Au printemps 2020, le Collectif Plus jamais ça a vu le jour, faisant converger 18 organisations syndicales et associatives. Il a très vite porté au débat public 34 propositions, dans une synthèse entre le social et l’écologie. En mai 2020, le collectif propose aux forces politiques un échange, en espérant un soutien public. Mais ce soutien n’est pas venu, chacune des « grandes » organisations politiques privilégiant alors son propre agenda. Ce fut une douche froide.
Ces deux expériences peuvent expliquer une certaine prudence.
Pour qu’un espace pérenne soit possible, sans doute faut-il respecter quelques règles communes. Le pluralisme politique est bien sûr la condition première. Mais il peut y en avoir d’autres :
-respecter les calendriers et les contraintes des uns et des autres.
– trouver la bonne manière d’agir pour ne mettre personne en porte-à-faux. Décider une manifestation n’a pas le même sens ou les mêmes contraintes pour un syndicat, une association et une force politique. Notamment lorsque le syndicalisme est déjà engagé dans un processus d’action.

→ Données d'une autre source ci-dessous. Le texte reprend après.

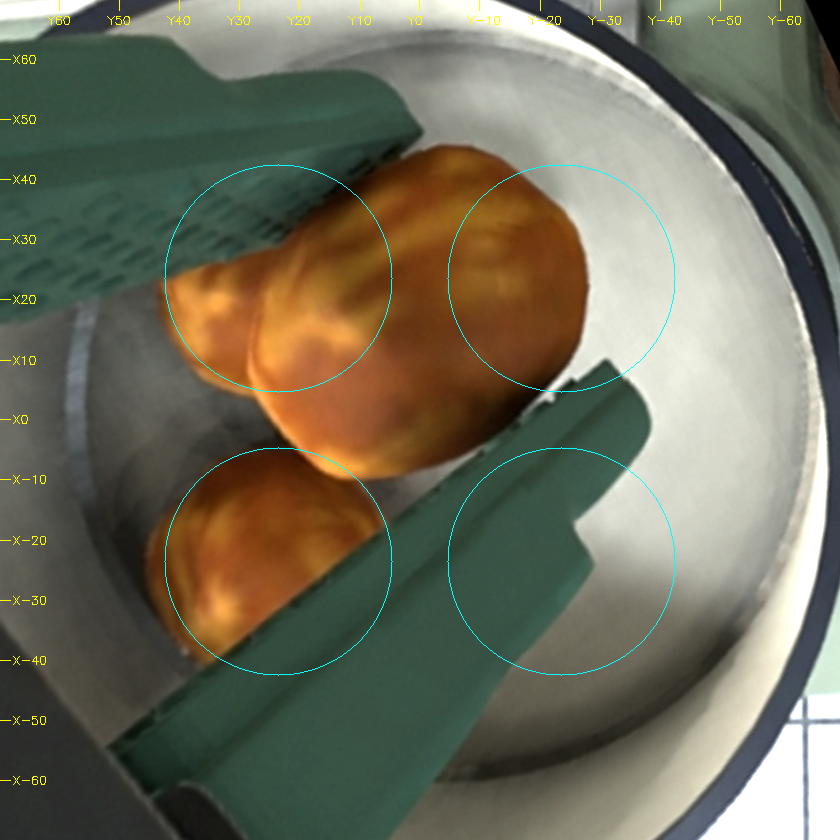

Il y a nécessité aussi de prendre le temps du débat sur le fond. Par exemple les débats qui ont surgi à la Fête de l’Humanité sur le « travail » et « l’assistance sociale » n’a pas le même sens sur le plan strictement politique (gagner des électeurs qui désertent le vote de gauche) ou sur le plan syndical : quelles sont les aspirations des salarié-es dans le travail « concret » d’aujourd’hui ? Quelle démocratie au travail ? Comment les jeunes vivent leur rapport au travail avec une exigence de sens pouvant aller jusqu’à la démission d’un CDI pour s’engager différemment et ailleurs ? Le collectif des Ateliers Travail et Démocratie (une assemblée a eu lieu le 24 septembre à la Bourse du travail de Paris), où participent universitaires et syndicalistes, visent à poser ces débats. Le rapport au travail devient progressivement un enjeu de premier ordre pour que le syndicalisme retrouve un espace d’écoute auprès des travailleurs et des travailleuses de tous âges.
La construction d’un langage commun pour une alternative désirable est un défi de grande ampleur à l’heure où le macronisme est repoussé et affaibli, mais où l’extrême-droite marque des points dans les couches populaires. Nous n’avons pas le droit à l’erreur.
Le groupe d’animation de Syndicollectif. 26-09-2022.